The honest answer, as of the Nature publication, is: treat them as starting points, not conclusions. Co-Scientist is designed with transparency in mind — every hypothesis it generates is backed by verified, clickable citations, so researchers can trace any claim back to the primary literature rather than accepting the model's output at face value. Google's team also conducted independent evaluations for potential misuse in chemical, biological, radiological, and nuclear domains before making Co-Scientist available, developing custom safety classifiers to flag research goals the system should not pursue.
Faster hypothesis generation is not the same as reliable scientific discovery. The experimental validation Co-Scientist has received so far is real but preclinical and domain-specific, concentrated primarily in life sciences. How well the system transfers to fields like materials science, theoretical physics, or climate modeling — areas outside the biomedical domain in which it was primarily validated — remains to be demonstrated in practice. And the scientific community's hardest question about tools like this has not yet been answered by any organization: how does an institutional decision-maker determine when an AI-generated hypothesis is trustworthy enough to test, publish, replicate, and build upon?
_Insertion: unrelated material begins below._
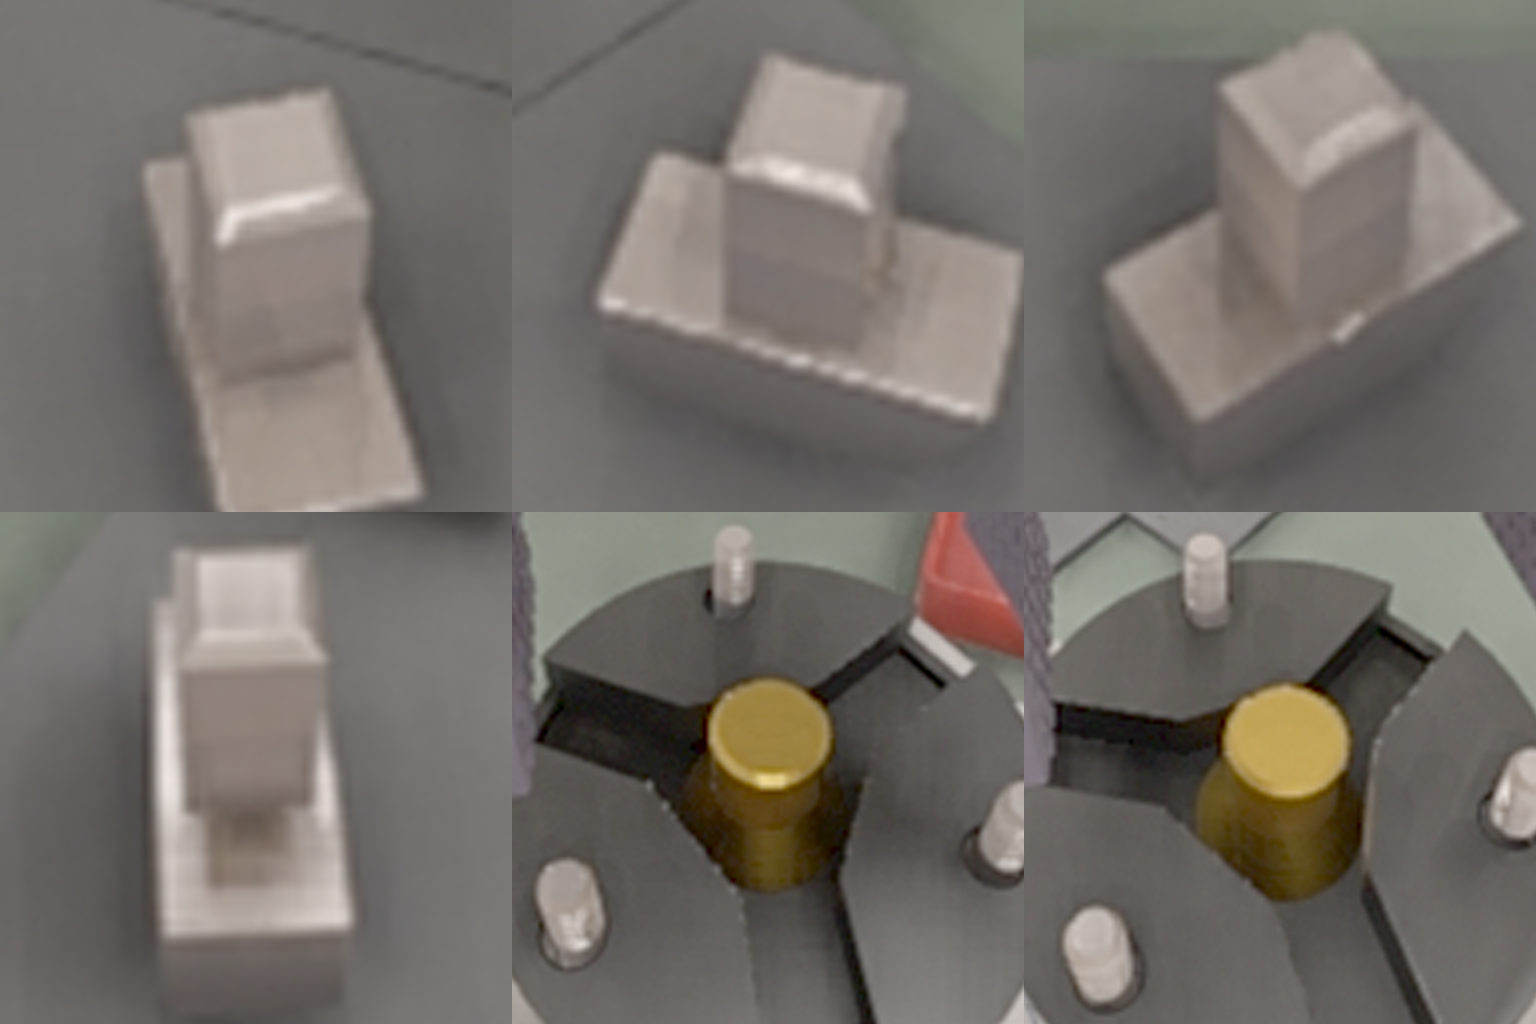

The Nature paper does not answer that question completely. But its publication — alongside the simultaneous launch of FutureHouse's Robin system in the same journal issue — signals that the question is no longer theoretical. Multi-agent AI research tools have cleared peer review, produced laboratory results, and opened registration to the public in the same week. The scientific community's response to that reality will shape whether the next decade of AI-assisted research produces validated advances or a new category of hard-to-replicate findings.
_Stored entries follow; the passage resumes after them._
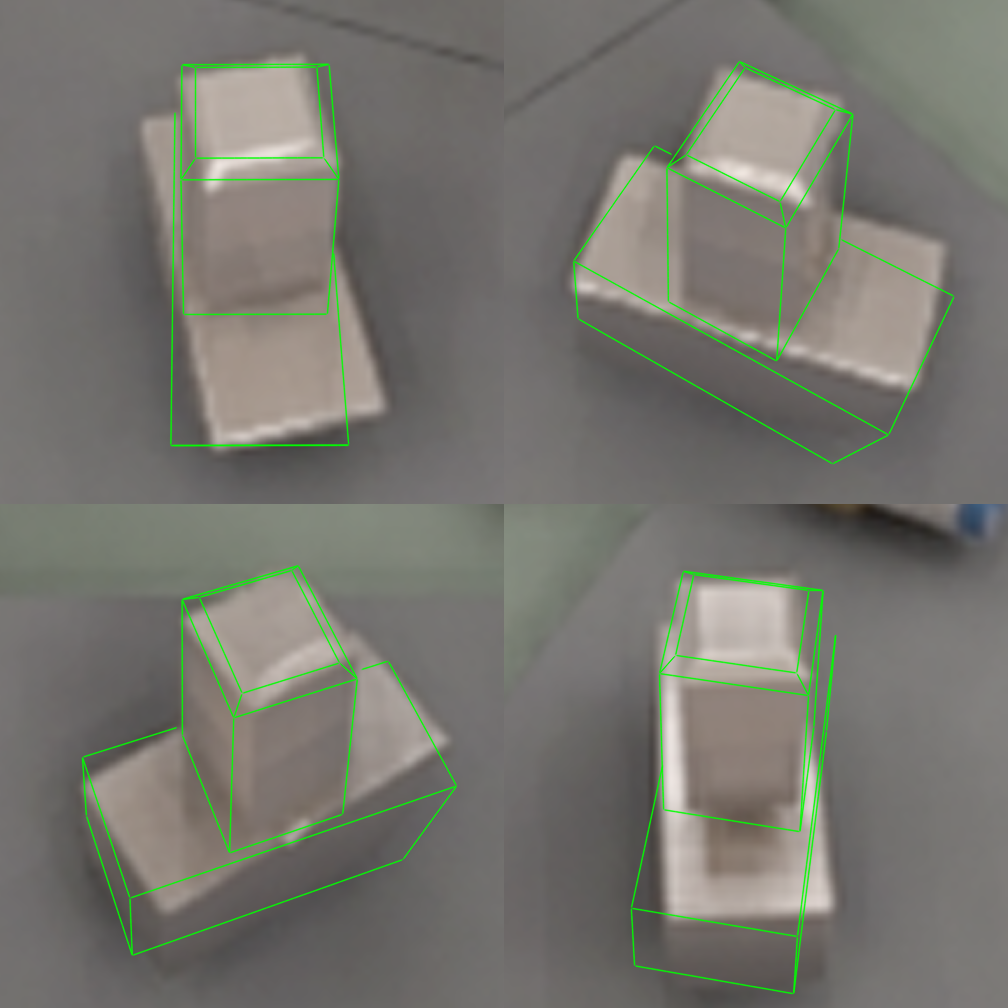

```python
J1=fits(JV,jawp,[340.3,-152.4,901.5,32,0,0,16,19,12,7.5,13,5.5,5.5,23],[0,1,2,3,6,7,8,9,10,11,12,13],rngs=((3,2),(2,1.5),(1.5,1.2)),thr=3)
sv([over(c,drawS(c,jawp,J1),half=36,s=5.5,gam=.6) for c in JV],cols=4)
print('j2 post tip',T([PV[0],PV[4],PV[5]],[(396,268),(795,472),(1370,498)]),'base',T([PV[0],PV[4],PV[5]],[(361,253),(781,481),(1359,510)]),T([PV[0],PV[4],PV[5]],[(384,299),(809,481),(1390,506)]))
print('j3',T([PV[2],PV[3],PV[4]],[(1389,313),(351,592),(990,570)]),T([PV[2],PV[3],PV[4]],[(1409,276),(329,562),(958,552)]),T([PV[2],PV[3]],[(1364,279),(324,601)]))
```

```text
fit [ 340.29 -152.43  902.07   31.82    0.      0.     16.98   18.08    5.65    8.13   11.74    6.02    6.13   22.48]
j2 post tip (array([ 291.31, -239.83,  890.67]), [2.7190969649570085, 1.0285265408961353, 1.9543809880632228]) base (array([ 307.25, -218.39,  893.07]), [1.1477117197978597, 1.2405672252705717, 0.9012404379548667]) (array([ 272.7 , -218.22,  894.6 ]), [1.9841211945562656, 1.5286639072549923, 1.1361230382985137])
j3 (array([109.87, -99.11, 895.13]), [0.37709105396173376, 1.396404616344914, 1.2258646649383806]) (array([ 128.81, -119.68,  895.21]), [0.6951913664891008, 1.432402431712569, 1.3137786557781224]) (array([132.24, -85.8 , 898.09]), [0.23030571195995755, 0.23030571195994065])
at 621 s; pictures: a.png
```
Frequently Asked Questions
How does Google Co-Scientist generate hypotheses?
Co-Scientist uses a multi-agent tournament architecture in which specialized agents — including generators, critics, rankers, and evolver agents — iteratively produce, debate, and refine scientific hypotheses. The process runs as a competitive loop: an Elo-based Ranking agent scores hypotheses against each other in pairwise debates, the Evolution agent improves the top-ranked hypotheses, and the Meta-review agent adjusts the system's approach across rounds. Performance scales with computational resources applied during the process.
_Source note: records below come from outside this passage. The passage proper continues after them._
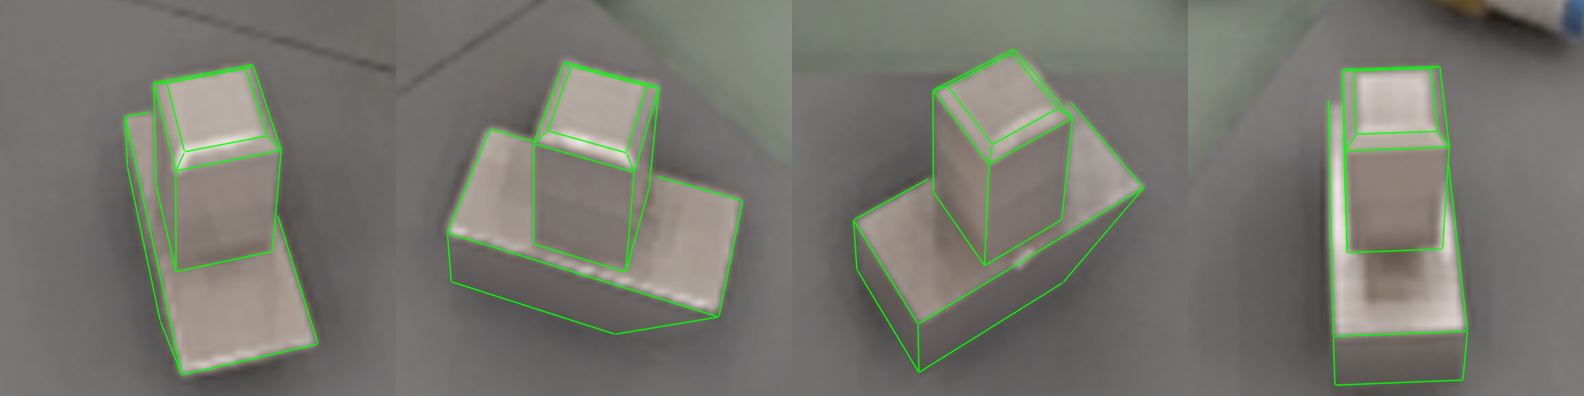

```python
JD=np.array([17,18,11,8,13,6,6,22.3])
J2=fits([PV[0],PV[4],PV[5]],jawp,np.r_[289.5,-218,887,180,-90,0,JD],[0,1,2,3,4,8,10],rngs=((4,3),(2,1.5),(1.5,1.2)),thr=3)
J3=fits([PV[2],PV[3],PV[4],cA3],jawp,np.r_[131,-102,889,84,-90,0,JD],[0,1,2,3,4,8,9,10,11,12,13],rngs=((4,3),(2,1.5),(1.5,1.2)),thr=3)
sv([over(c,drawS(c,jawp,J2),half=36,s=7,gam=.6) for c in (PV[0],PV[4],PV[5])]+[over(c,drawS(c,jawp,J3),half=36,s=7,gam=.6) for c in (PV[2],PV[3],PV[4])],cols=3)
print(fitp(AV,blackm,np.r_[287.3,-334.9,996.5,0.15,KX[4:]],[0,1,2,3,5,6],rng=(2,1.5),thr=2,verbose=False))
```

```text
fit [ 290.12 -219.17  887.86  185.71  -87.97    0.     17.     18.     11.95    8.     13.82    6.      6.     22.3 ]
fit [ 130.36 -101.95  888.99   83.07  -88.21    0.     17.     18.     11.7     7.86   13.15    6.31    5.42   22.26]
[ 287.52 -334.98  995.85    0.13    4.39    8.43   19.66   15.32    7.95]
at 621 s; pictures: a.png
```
What did Google Co-Scientist discover in drug research?
In the biomedical applications documented in the Nature paper, Co-Scientist proposed drug repurposing candidates for acute myeloid leukemia that were validated in multiple AML cell lines in vitro, and identified Vorinostat — an FDA-approved anti-cancer drug — as a candidate for liver fibrosis treatment that reduced a key TGFβ-induced cellular response by 91% in hepatic organoid tests. These are preclinical, in vitro results; none have entered human trials.
Is Google Co-Scientist available to researchers?
Individual researchers can register interest at labs.google/science as of Google I/O 2026. Google announced a gradual rollout of the Hypothesis Generation experimental tool in the coming weeks. Enterprise access is available through Google Cloud, with organizations including Daiichi Sankyo, Bayer Crop Science, and U.S. National Laboratories already using it in private preview.
Can AI agents replace scientists?
No evidence in the published record supports that conclusion. The Nature paper describes Co-Scientist as a collaborative partner that accelerates hypothesis generation within a scientist-in-the-loop framework. MIT Associate Professor Ritu Raman, who worked with the system on ALS research, described it as a tool that helps researchers structure their thinking and identify collaboration opportunities — not one that removes scientists from the process.